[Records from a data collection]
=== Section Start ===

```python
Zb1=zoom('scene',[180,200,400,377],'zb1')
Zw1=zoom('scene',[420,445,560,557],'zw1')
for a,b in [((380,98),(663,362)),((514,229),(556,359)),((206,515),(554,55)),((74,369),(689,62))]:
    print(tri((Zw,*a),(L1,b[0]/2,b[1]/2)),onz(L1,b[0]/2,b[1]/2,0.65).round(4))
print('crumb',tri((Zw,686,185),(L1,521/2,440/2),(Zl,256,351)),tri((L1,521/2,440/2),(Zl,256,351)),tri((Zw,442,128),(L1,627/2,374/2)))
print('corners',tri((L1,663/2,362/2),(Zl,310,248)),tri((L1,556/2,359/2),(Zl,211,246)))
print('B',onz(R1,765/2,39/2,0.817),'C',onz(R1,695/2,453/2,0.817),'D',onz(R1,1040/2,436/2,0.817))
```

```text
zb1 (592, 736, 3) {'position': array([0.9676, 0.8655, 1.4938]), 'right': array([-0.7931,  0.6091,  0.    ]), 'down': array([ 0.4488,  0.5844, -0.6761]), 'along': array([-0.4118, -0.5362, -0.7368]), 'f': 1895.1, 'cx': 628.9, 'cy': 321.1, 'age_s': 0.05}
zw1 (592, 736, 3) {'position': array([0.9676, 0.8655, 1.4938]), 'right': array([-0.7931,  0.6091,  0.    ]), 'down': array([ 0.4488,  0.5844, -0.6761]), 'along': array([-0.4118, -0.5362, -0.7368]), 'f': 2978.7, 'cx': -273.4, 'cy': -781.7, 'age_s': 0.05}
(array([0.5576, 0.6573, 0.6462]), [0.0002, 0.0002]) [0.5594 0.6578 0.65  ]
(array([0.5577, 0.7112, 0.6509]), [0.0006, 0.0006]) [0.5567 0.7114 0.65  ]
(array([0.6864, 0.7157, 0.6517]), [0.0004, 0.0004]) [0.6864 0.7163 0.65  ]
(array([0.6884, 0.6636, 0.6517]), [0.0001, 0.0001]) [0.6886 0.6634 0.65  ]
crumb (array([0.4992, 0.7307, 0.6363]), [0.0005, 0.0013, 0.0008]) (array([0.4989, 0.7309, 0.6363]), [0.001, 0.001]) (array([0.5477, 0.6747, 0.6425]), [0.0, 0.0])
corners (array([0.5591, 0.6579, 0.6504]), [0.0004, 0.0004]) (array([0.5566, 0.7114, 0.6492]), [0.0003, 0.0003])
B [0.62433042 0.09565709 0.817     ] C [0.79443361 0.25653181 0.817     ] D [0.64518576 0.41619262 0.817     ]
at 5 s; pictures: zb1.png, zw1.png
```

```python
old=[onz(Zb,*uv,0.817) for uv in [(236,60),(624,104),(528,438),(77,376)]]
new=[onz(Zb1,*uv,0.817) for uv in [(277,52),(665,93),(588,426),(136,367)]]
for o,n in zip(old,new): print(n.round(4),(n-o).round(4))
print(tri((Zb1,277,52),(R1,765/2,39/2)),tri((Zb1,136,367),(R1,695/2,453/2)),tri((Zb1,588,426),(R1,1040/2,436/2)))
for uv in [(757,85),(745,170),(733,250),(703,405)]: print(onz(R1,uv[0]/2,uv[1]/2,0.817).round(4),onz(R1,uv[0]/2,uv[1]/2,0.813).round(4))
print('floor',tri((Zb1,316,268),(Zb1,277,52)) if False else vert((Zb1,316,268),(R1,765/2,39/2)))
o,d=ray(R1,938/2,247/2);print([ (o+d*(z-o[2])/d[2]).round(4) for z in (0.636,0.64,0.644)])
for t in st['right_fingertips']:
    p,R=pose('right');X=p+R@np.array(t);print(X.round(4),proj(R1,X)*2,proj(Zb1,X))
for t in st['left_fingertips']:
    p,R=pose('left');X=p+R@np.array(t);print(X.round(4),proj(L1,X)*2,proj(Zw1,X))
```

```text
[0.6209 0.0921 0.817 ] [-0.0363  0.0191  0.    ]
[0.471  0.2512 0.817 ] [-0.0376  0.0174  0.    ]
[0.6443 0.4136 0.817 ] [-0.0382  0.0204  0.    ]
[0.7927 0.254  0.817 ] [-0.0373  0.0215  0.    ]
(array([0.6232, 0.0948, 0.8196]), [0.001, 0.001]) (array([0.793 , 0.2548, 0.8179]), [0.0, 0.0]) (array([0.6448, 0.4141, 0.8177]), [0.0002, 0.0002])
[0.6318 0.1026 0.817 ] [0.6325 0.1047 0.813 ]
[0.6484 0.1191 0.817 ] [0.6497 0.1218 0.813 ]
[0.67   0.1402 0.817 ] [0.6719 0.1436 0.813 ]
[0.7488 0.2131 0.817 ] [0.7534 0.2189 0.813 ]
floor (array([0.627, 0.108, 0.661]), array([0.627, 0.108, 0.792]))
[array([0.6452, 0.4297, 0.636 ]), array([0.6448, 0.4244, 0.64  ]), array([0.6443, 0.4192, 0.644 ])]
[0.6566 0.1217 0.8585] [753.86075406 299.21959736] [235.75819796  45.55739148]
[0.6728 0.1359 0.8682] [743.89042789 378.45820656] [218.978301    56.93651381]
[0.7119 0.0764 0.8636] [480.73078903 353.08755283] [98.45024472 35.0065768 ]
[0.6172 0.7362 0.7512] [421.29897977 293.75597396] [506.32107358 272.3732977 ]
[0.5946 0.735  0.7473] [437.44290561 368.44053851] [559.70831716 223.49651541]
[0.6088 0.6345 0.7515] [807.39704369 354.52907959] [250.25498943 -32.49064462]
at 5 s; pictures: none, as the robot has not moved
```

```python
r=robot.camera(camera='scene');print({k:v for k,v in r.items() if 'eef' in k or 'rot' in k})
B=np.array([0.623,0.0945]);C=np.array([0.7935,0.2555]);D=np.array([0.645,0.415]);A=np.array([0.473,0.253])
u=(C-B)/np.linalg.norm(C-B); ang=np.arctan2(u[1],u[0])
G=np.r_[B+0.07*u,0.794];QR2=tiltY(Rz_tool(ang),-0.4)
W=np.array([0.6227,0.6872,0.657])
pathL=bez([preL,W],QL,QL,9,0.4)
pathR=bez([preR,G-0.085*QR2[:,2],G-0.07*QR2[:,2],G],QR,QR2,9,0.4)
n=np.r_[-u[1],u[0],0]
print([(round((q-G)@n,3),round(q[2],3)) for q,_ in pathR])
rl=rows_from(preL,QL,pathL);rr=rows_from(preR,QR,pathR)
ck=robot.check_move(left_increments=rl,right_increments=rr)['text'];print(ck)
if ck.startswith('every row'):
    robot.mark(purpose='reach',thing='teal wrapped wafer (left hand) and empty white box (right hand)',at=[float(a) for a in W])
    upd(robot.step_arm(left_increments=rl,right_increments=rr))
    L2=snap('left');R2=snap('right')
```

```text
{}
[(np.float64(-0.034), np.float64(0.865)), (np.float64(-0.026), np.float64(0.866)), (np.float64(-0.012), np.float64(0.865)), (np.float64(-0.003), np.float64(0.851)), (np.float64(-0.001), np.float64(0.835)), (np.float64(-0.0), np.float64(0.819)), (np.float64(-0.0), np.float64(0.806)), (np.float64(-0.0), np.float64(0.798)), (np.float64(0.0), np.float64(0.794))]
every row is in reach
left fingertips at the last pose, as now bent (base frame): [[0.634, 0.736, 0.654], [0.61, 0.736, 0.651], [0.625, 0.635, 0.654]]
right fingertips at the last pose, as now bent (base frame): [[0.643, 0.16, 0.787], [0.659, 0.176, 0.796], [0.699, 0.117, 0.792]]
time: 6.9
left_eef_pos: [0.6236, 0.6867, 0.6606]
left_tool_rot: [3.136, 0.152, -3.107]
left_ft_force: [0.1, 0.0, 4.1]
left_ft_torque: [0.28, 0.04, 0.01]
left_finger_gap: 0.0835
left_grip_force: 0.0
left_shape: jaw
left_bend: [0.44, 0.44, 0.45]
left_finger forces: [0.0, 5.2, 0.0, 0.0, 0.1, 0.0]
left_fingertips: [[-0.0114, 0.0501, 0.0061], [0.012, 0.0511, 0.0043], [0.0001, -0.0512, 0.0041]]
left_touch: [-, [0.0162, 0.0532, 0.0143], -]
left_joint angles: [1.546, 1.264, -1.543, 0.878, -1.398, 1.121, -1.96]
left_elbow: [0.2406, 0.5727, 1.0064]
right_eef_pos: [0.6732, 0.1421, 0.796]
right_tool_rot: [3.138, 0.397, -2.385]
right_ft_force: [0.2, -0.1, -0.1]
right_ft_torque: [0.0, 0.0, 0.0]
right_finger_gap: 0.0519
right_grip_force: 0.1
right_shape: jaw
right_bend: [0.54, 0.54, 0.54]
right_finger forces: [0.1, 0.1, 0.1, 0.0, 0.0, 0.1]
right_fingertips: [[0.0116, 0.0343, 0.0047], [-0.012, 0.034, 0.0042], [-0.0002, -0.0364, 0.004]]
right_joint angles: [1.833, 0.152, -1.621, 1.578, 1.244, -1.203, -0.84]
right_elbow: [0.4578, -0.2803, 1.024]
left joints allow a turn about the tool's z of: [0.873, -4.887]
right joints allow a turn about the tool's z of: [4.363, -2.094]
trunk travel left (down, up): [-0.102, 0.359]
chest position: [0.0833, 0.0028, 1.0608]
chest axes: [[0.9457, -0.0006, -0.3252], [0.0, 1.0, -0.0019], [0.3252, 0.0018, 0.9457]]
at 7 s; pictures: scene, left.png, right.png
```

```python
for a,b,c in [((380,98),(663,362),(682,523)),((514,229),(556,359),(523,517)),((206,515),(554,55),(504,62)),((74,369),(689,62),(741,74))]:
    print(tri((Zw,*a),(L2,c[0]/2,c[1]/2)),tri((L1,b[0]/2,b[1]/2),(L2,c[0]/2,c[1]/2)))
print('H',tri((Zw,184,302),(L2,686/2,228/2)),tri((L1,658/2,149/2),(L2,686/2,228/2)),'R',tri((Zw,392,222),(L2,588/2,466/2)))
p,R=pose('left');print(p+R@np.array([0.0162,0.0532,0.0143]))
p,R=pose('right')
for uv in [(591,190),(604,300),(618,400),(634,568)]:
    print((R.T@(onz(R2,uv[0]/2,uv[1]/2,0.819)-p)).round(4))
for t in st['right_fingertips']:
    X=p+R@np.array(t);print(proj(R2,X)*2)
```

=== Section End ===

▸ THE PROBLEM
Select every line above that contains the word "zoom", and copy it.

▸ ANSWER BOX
Zb1=zoom('scene',[180,200,400,377],'zb1')
Zw1=zoom('scene',[420,445,560,557],'zw1')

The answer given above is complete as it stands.